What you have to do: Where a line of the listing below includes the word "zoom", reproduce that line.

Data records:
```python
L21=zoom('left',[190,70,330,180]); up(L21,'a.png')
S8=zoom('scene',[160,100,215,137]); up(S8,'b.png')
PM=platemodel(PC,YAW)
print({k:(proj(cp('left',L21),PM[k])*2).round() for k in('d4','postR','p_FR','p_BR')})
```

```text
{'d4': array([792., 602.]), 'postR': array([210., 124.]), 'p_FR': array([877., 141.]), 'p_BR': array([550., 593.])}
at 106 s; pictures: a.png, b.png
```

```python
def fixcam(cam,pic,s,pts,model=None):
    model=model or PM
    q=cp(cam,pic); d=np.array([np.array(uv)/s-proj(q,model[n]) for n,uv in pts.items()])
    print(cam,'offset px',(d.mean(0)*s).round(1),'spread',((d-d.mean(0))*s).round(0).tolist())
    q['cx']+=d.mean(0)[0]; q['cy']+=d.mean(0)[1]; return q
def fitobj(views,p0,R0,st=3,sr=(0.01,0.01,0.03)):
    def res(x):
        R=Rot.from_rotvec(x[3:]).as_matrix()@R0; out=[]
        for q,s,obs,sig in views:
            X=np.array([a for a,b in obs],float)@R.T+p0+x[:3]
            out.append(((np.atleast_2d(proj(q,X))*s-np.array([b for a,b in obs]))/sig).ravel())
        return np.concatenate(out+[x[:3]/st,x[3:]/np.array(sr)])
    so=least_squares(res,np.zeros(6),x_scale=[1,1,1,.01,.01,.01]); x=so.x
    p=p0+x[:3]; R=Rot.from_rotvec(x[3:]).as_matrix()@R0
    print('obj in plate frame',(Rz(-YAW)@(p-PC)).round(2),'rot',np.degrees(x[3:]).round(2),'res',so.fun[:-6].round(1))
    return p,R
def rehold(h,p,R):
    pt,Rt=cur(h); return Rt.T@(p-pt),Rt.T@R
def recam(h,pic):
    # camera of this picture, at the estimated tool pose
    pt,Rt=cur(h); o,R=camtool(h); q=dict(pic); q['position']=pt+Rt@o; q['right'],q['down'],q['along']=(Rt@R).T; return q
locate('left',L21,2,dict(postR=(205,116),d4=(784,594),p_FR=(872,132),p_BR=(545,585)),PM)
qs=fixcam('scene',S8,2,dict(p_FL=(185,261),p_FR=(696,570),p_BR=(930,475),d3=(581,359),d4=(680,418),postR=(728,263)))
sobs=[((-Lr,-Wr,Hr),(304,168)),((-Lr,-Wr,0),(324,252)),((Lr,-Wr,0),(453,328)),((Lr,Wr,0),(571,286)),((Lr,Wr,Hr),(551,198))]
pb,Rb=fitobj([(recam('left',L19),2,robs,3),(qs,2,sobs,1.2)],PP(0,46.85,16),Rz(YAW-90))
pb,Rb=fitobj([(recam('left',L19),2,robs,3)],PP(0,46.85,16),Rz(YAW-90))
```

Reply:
L21=zoom('left',[190,70,330,180]); up(L21,'a.png')
S8=zoom('scene',[160,100,215,137]); up(S8,'b.png')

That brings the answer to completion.